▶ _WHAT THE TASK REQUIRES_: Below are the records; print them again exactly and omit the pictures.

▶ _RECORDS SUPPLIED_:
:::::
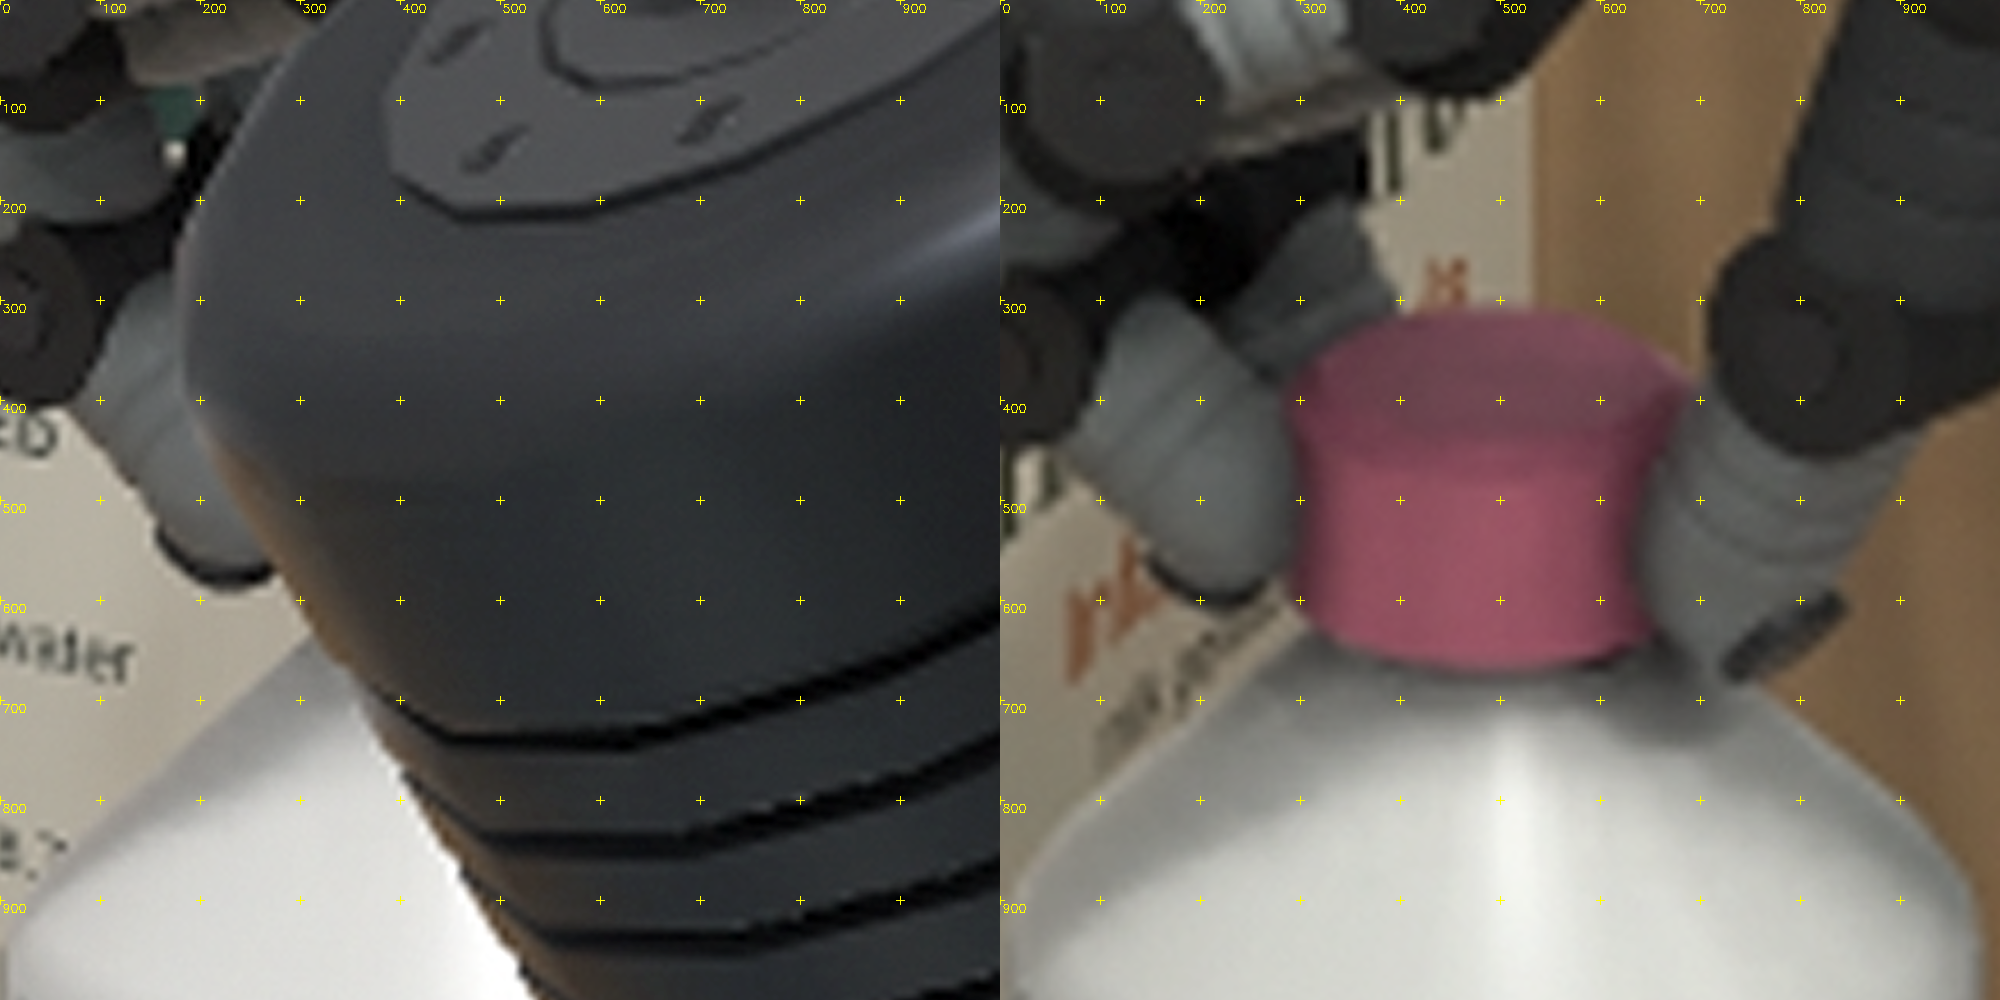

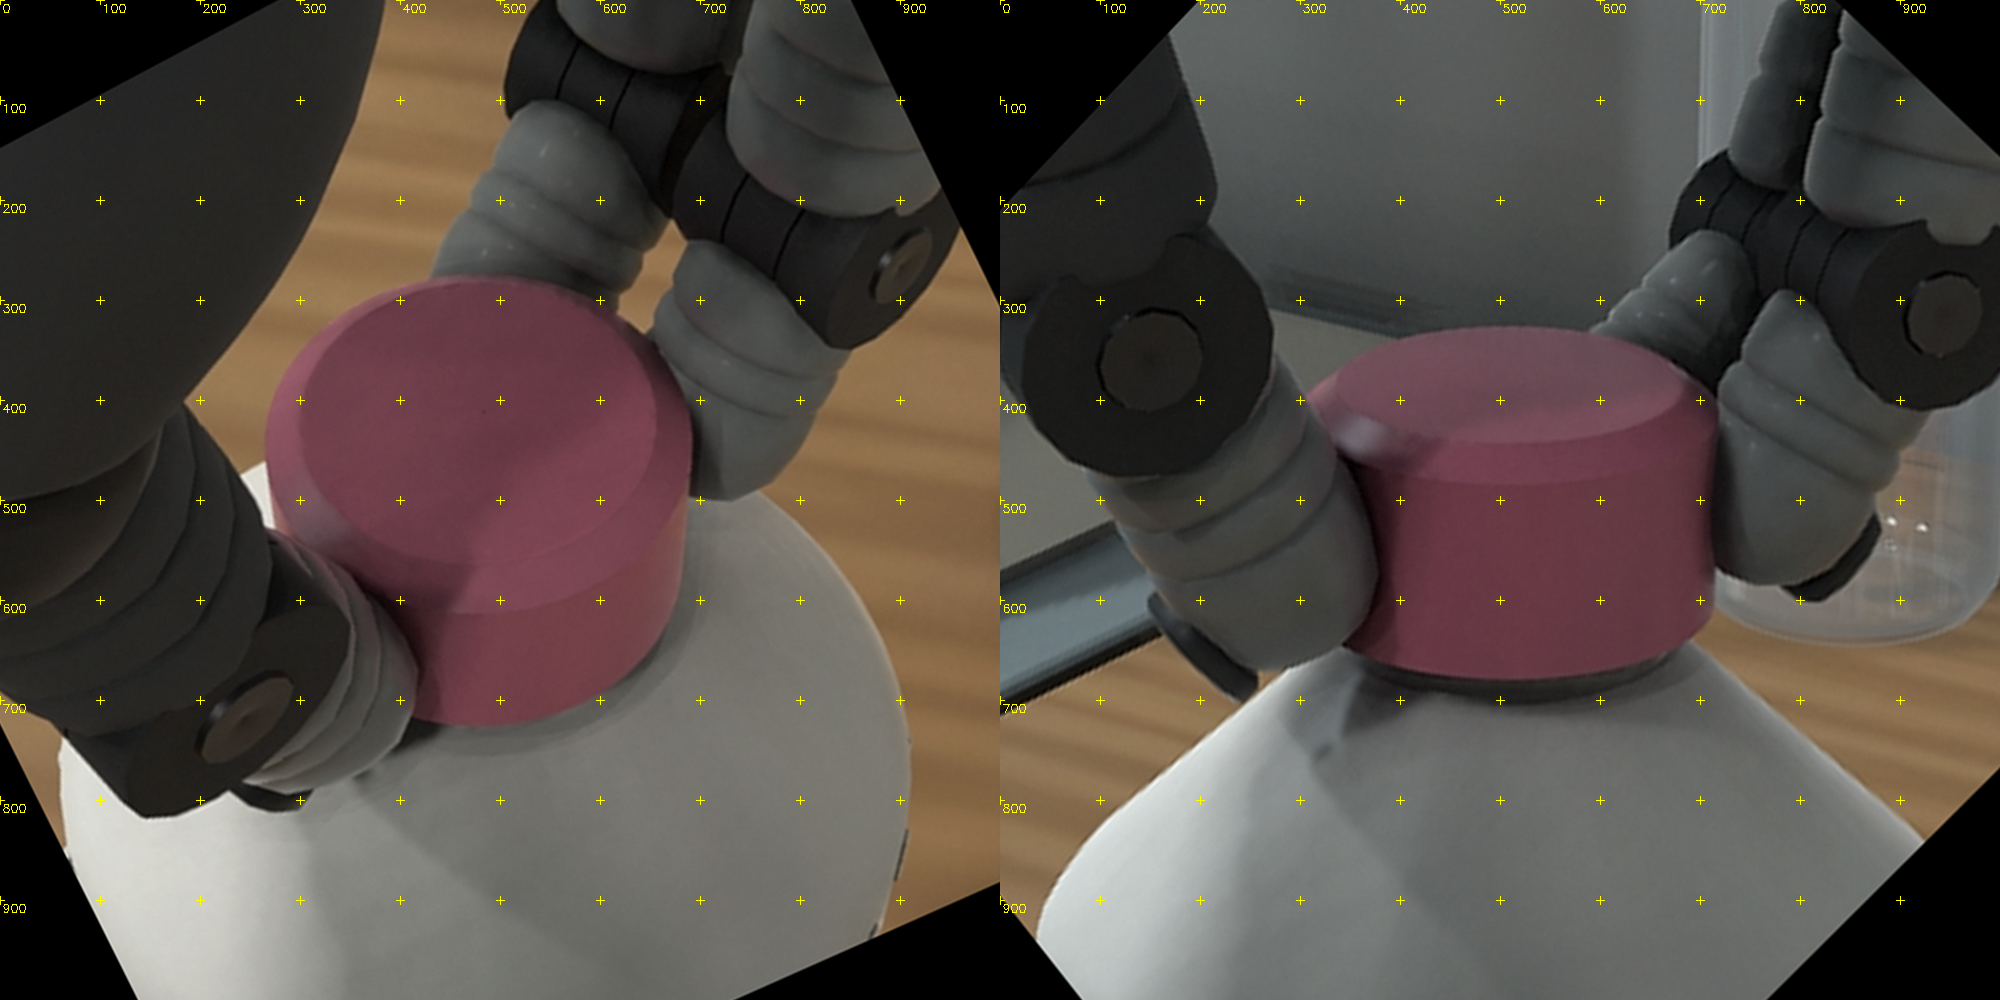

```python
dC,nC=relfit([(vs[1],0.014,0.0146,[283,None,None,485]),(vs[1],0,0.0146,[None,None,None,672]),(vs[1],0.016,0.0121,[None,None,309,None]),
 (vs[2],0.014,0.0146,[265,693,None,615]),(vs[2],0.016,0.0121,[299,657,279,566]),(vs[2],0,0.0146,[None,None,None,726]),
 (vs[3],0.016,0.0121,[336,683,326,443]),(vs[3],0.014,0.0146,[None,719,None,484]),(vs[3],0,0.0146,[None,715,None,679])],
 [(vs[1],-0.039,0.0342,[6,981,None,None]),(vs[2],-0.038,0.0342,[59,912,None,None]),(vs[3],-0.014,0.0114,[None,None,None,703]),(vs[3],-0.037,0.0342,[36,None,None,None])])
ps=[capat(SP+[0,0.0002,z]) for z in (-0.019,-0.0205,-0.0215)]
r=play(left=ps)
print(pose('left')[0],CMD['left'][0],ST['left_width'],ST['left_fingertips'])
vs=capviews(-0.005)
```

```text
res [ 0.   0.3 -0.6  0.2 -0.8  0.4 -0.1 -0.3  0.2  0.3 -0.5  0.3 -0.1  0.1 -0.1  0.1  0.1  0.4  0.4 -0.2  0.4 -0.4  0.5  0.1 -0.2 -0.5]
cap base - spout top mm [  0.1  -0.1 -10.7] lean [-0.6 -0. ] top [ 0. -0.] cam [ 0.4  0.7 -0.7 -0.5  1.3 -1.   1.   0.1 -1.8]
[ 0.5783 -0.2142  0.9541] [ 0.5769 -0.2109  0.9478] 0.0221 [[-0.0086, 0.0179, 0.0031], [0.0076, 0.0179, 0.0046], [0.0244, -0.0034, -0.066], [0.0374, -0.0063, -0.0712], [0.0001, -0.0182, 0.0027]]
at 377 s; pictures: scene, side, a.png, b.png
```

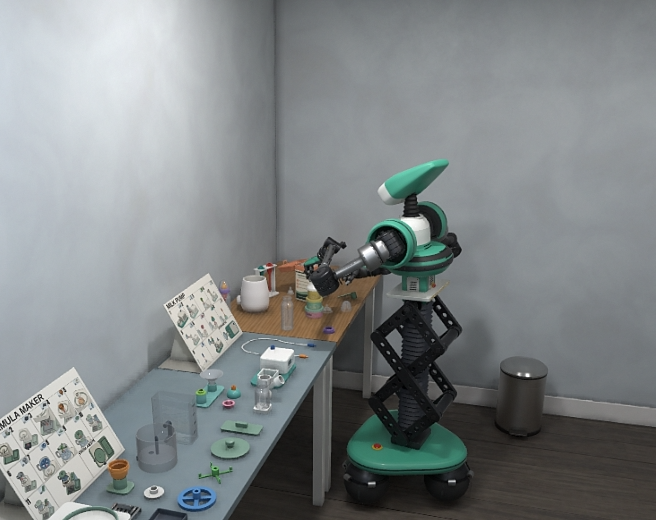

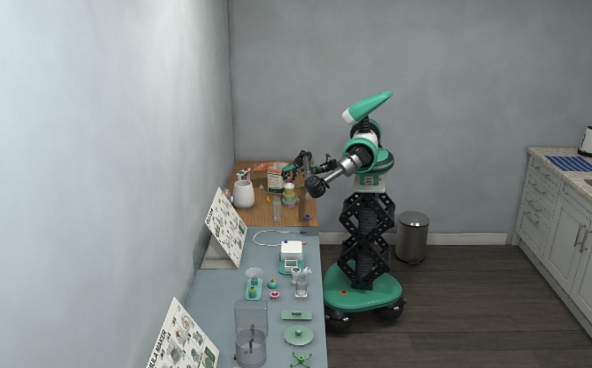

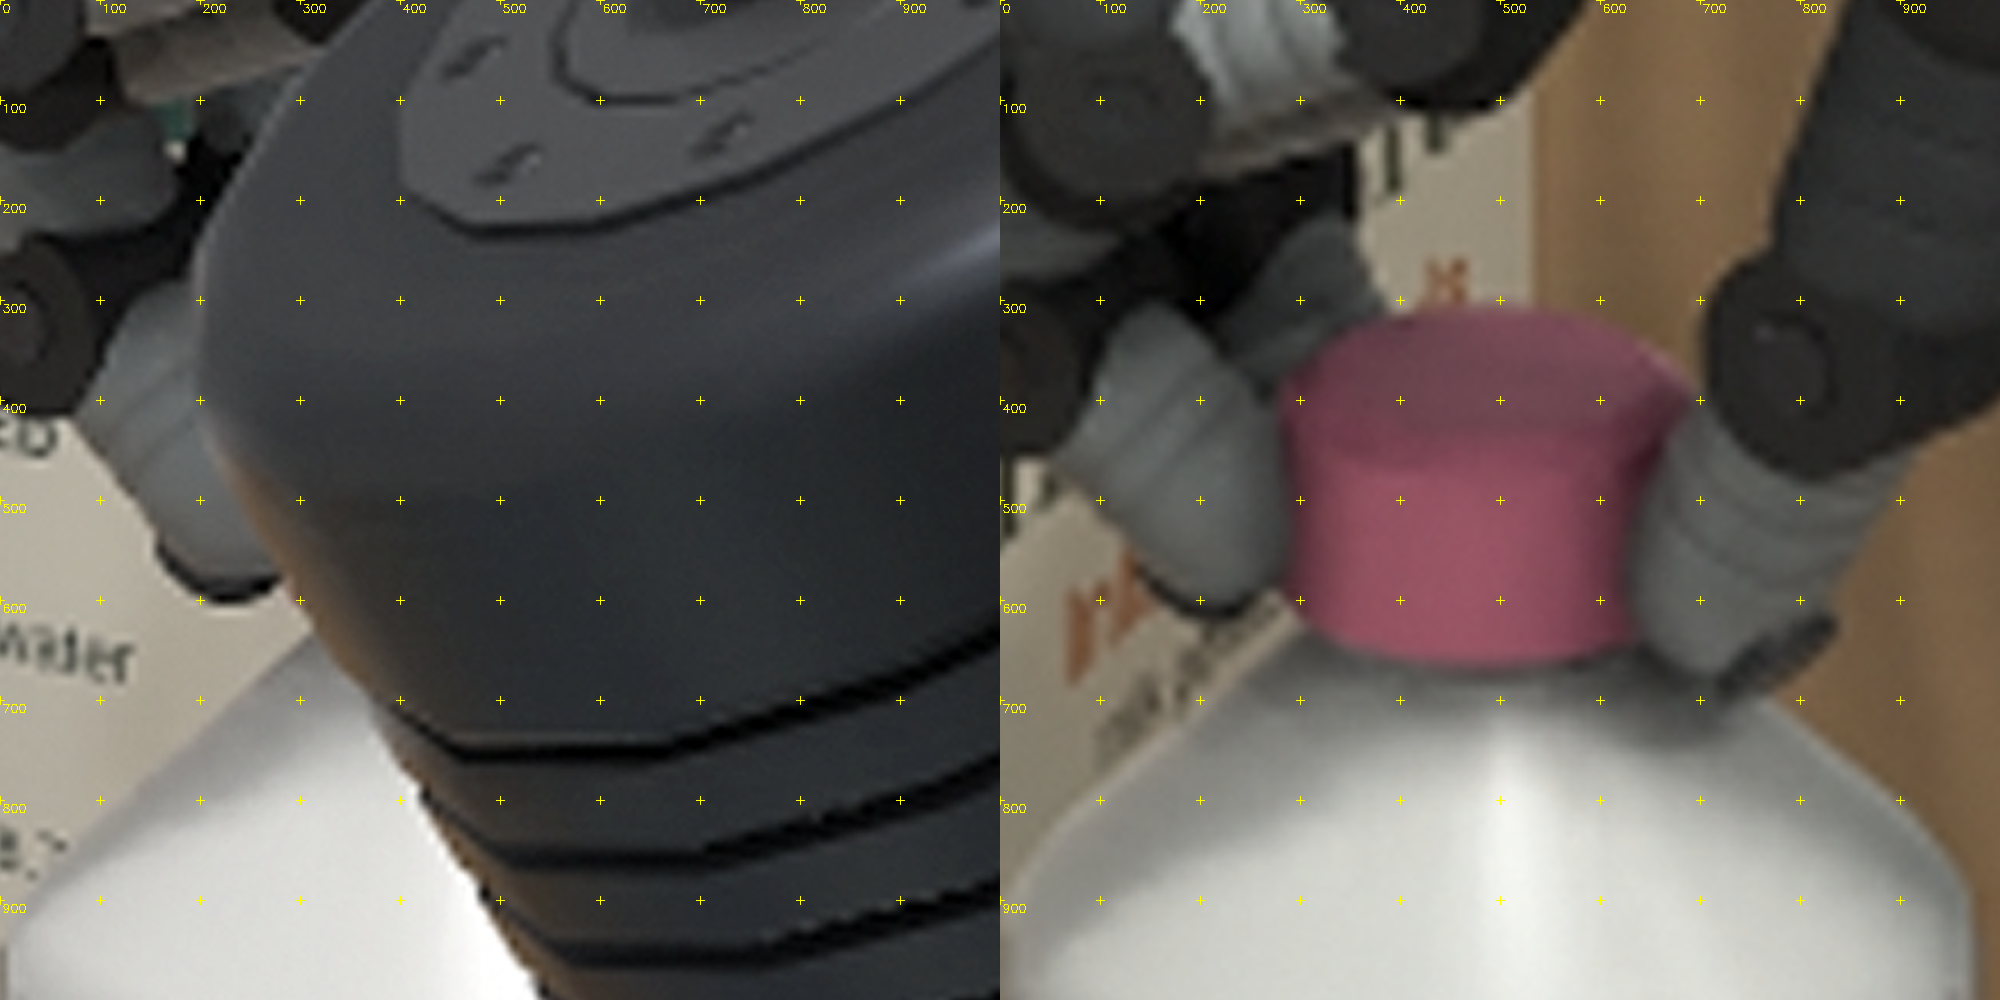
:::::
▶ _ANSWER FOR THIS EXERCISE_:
```python
dC,nC=relfit([(vs[1],0.014,0.0146,[283,None,None,485]),(vs[1],0,0.0146,[None,None,None,672]),(vs[1],0.016,0.0121,[None,None,309,None]),
 (vs[2],0.014,0.0146,[265,693,None,615]),(vs[2],0.016,0.0121,[299,657,279,566]),(vs[2],0,0.0146,[None,None,None,726]),
 (vs[3],0.016,0.0121,[336,683,326,443]),(vs[3],0.014,0.0146,[None,719,None,484]),(vs[3],0,0.0146,[None,715,None,679])],
 [(vs[1],-0.039,0.0342,[6,981,None,None]),(vs[2],-0.038,0.0342,[59,912,None,None]),(vs[3],-0.014,0.0114,[None,None,None,703]),(vs[3],-0.037,0.0342,[36,None,None,None])])
ps=[capat(SP+[0,0.0002,z]) for z in (-0.019,-0.0205,-0.0215)]
r=play(left=ps)
print(pose('left')[0],CMD['left'][0],ST['left_width'],ST['left_fingertips'])
vs=capviews(-0.005)
```

```text
res [ 0.   0.3 -0.6  0.2 -0.8  0.4 -0.1 -0.3  0.2  0.3 -0.5  0.3 -0.1  0.1 -0.1  0.1  0.1  0.4  0.4 -0.2  0.4 -0.4  0.5  0.1 -0.2 -0.5]
cap base - spout top mm [  0.1  -0.1 -10.7] lean [-0.6 -0. ] top [ 0. -0.] cam [ 0.4  0.7 -0.7 -0.5  1.3 -1.   1.   0.1 -1.8]
[ 0.5783 -0.2142  0.9541] [ 0.5769 -0.2109  0.9478] 0.0221 [[-0.0086, 0.0179, 0.0031], [0.0076, 0.0179, 0.0046], [0.0244, -0.0034, -0.066], [0.0374, -0.0063, -0.0712], [0.0001, -0.0182, 0.0027]]
at 377 s; pictures: scene, side, a.png, b.png
```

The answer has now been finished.